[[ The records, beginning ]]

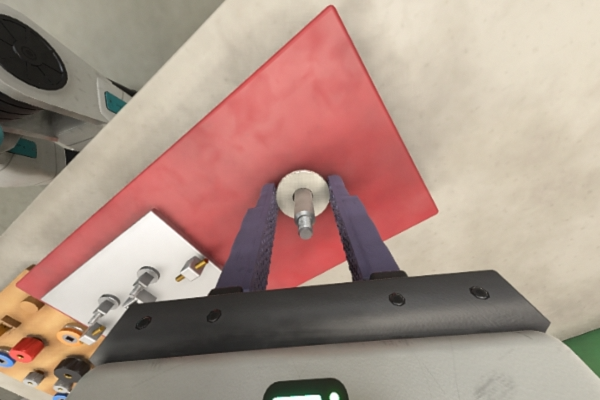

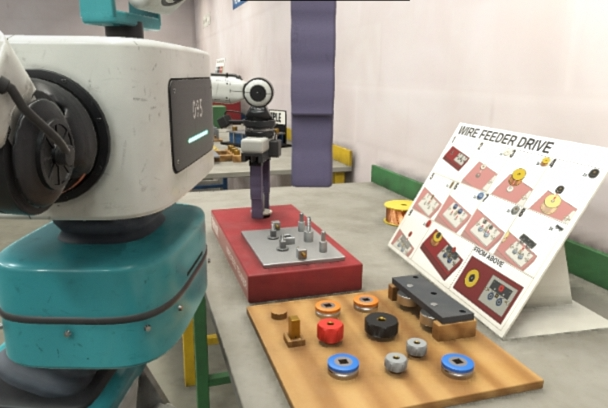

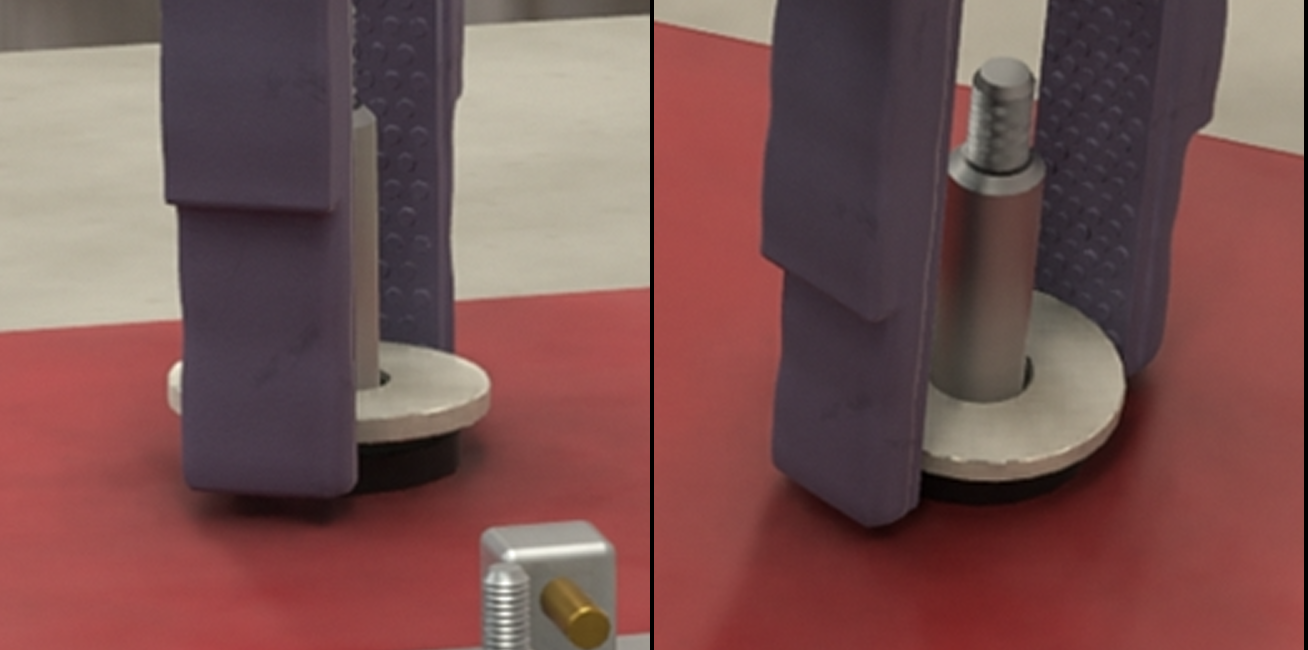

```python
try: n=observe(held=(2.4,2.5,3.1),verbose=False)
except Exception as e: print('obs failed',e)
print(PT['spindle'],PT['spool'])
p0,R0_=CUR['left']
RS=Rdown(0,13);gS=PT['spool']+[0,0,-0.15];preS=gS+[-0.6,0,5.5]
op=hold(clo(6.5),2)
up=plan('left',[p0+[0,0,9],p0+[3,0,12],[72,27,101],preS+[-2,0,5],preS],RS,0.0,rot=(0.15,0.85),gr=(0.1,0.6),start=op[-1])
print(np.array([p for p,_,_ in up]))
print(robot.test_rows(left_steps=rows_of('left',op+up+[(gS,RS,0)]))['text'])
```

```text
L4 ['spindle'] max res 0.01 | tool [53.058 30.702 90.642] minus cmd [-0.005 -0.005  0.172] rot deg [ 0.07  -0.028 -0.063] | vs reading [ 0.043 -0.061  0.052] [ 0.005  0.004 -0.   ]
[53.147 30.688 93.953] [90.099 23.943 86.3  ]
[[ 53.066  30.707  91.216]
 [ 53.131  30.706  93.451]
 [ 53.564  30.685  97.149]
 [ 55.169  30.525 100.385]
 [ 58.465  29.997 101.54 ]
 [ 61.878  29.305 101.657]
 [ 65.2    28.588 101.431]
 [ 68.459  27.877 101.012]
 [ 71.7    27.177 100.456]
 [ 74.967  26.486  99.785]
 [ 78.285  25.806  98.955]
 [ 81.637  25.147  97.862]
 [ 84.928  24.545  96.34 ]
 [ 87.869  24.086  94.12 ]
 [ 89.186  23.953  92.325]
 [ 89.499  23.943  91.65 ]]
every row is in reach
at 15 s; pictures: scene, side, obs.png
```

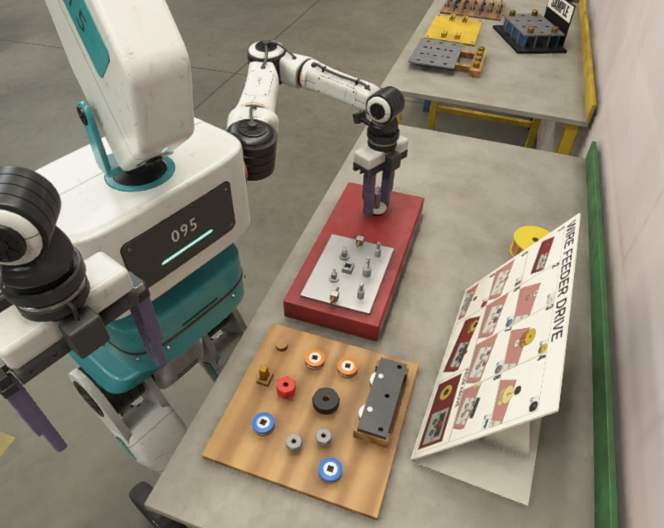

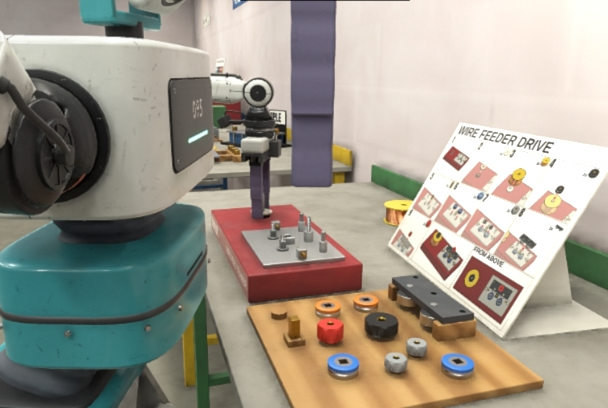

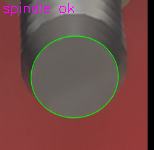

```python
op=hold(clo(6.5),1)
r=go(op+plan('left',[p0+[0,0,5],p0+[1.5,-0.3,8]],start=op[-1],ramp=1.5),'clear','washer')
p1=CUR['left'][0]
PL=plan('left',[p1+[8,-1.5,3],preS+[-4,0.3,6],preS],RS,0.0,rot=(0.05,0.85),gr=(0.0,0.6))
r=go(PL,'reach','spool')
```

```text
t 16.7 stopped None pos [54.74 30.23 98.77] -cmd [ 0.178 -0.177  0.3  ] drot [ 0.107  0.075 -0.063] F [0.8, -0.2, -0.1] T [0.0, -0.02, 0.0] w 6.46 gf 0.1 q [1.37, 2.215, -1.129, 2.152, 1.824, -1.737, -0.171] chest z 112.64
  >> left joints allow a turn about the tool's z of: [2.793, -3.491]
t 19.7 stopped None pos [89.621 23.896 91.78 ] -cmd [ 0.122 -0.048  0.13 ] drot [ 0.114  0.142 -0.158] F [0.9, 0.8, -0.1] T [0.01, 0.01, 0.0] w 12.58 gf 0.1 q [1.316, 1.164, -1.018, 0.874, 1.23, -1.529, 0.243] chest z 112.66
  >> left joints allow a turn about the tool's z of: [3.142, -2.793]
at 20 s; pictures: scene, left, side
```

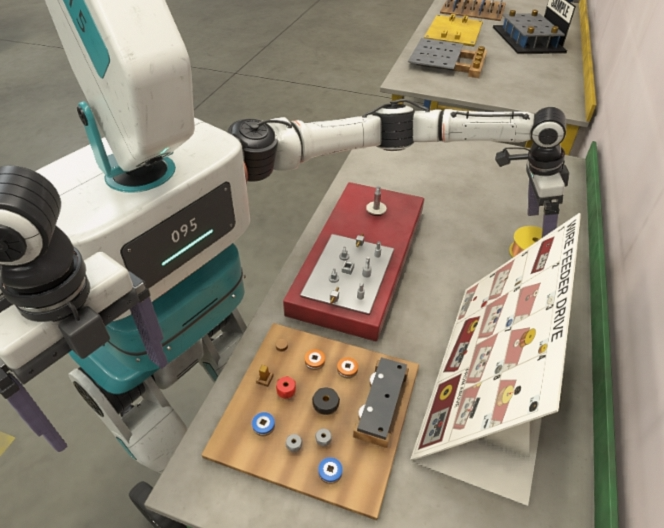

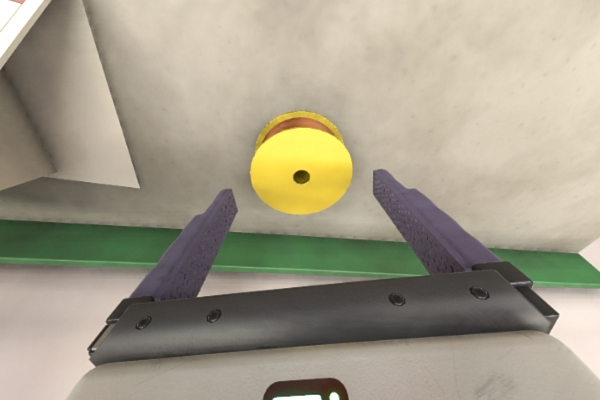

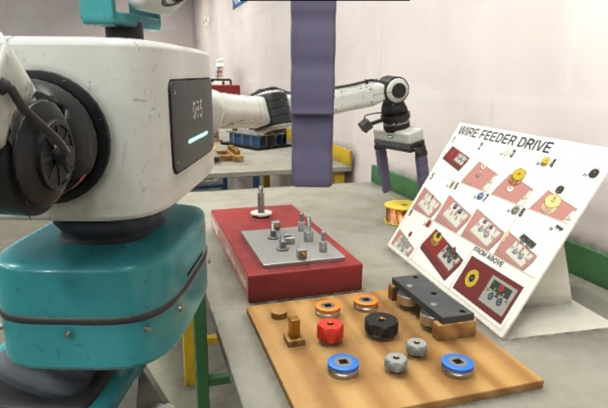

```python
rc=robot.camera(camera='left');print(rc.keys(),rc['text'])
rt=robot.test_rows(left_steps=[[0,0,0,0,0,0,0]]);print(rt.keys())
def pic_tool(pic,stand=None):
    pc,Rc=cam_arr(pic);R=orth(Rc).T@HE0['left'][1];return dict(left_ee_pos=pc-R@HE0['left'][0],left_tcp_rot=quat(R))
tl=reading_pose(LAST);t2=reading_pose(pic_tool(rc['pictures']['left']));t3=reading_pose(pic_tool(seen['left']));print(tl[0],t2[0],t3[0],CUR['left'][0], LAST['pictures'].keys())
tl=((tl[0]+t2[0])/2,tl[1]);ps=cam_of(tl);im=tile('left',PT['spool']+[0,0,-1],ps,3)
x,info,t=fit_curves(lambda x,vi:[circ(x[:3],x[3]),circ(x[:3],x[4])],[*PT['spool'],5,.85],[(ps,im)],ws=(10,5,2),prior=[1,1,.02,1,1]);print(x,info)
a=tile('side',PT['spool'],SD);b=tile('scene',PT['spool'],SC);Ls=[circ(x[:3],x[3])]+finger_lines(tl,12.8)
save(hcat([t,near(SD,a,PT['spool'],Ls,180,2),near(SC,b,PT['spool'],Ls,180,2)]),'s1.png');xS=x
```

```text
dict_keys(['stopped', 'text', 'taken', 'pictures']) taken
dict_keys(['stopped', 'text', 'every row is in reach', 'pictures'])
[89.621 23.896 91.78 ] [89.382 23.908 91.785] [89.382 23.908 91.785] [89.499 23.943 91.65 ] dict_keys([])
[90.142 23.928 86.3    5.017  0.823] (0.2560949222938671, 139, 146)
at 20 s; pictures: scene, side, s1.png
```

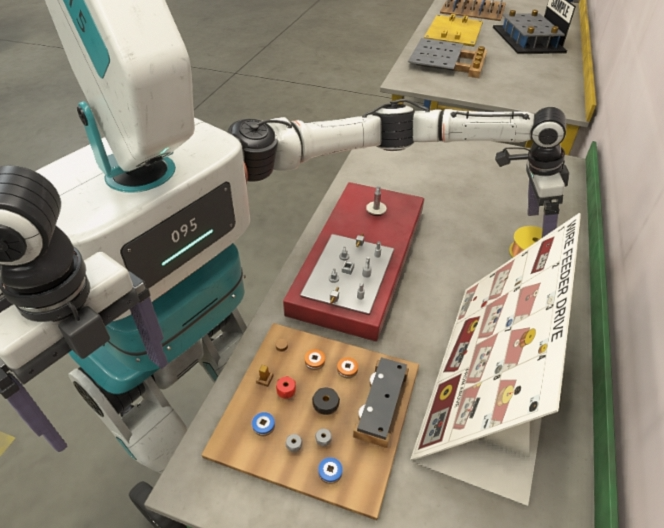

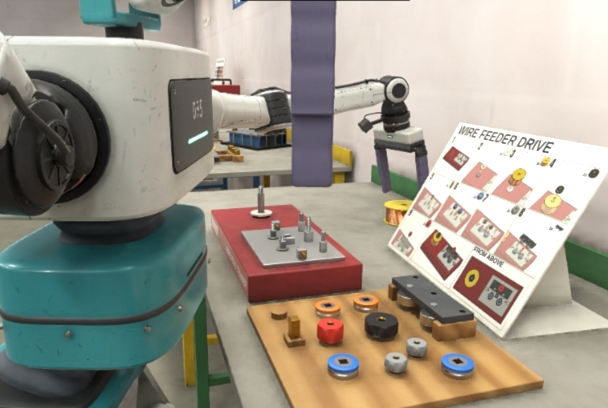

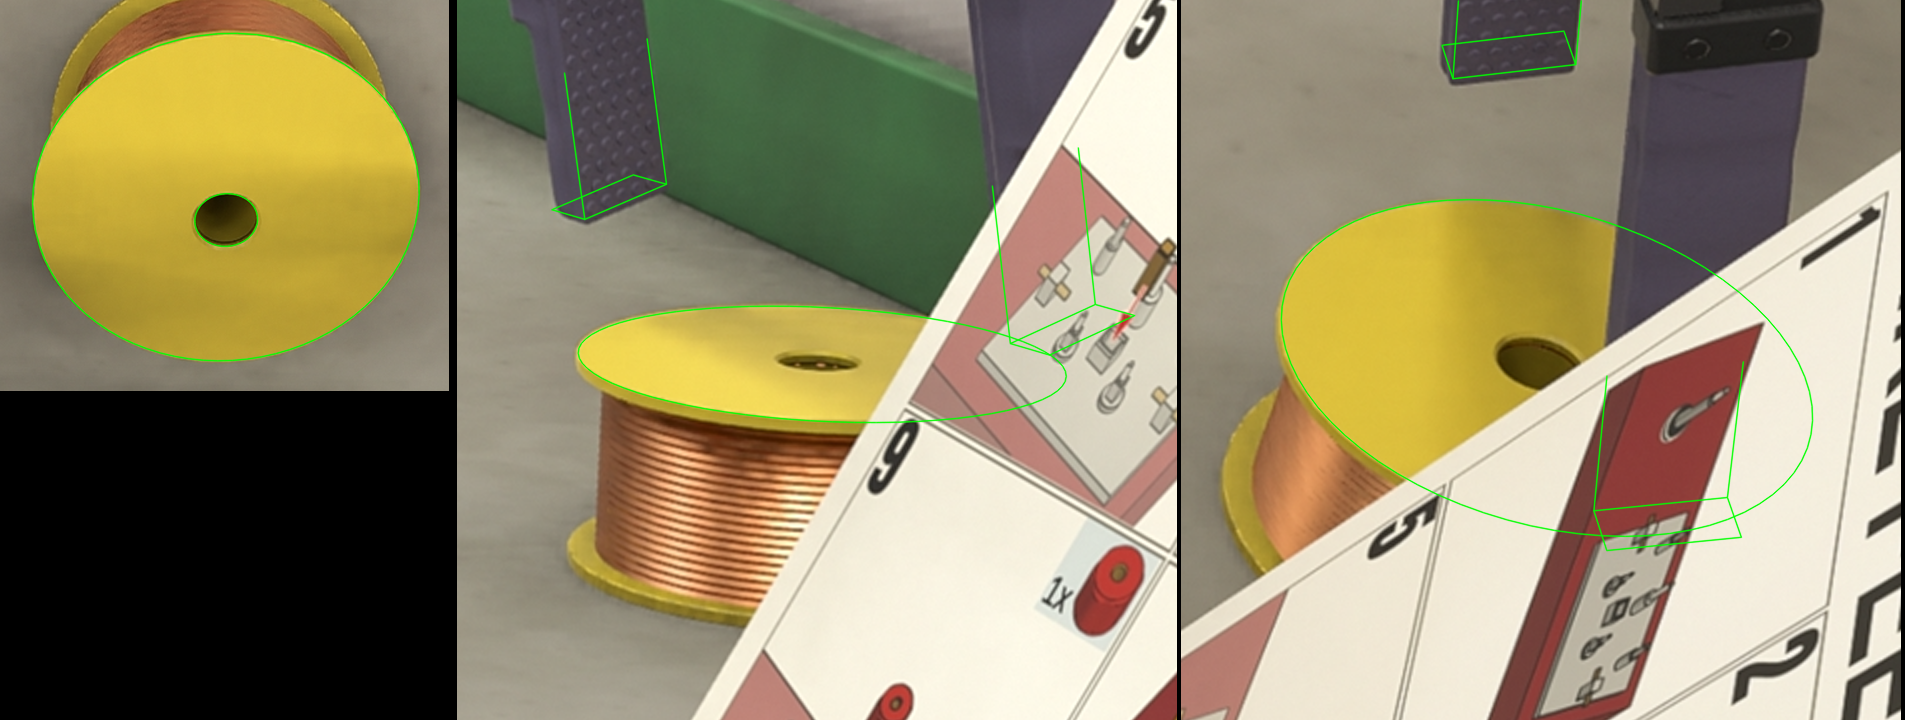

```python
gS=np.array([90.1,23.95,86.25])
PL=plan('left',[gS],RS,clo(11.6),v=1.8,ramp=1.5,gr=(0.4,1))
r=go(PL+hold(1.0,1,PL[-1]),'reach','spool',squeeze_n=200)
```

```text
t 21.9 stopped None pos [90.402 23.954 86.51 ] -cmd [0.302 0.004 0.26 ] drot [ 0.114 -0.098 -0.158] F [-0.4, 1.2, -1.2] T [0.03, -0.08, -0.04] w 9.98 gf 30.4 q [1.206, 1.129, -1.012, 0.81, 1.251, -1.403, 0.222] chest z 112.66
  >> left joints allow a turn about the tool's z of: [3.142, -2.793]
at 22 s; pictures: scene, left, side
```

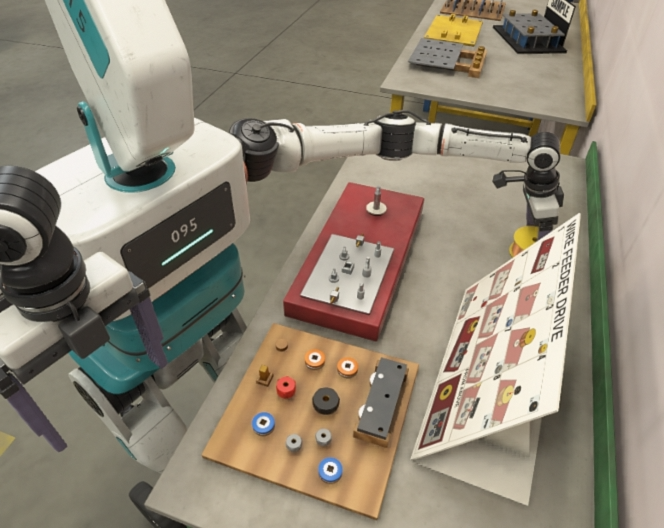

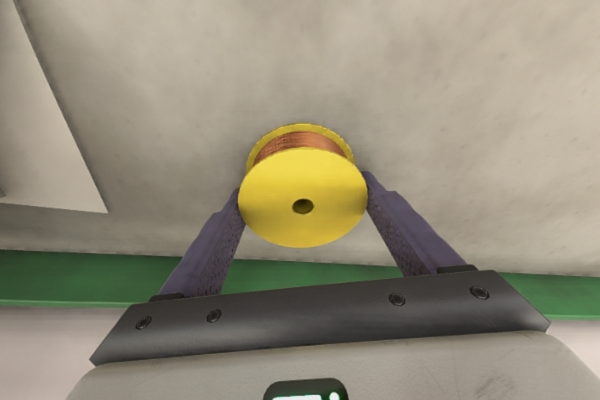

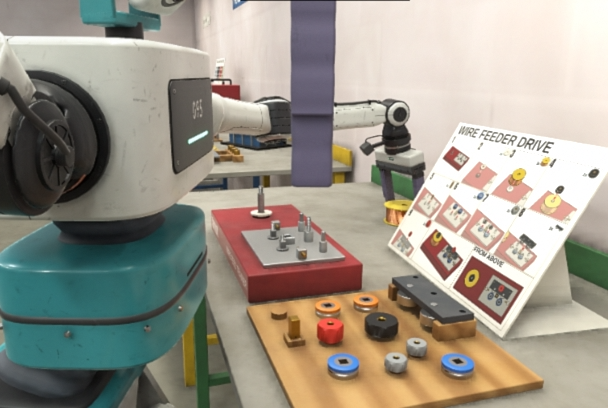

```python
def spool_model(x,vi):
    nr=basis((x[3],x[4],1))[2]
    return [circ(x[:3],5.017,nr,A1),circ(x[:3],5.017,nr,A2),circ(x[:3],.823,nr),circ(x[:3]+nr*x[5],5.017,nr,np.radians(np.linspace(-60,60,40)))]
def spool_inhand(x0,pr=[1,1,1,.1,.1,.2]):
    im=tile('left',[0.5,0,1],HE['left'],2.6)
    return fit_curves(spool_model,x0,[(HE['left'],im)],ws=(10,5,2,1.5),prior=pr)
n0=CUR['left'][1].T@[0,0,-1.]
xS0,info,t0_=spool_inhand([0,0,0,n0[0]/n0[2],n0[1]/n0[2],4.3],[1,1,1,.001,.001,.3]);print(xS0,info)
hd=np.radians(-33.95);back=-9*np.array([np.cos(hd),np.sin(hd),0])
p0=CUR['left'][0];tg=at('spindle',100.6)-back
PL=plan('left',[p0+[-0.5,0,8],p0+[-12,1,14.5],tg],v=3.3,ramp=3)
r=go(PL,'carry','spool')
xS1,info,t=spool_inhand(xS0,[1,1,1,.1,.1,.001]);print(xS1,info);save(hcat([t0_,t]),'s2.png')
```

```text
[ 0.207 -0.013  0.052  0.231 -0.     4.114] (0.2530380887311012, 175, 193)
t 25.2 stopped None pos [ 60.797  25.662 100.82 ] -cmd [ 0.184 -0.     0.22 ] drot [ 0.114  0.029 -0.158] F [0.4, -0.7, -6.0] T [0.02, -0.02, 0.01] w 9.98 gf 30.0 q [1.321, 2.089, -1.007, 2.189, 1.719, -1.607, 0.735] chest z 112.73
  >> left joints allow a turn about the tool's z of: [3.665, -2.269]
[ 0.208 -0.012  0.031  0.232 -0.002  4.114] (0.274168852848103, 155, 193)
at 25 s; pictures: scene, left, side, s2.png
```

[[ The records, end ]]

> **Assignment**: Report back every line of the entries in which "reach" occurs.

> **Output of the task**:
every row is in reach
r=go(PL,'reach','spool')
dict_keys(['stopped', 'text', 'every row is in reach', 'pictures'])
r=go(PL+hold(1.0,1,PL[-1]),'reach','spool',squeeze_n=200)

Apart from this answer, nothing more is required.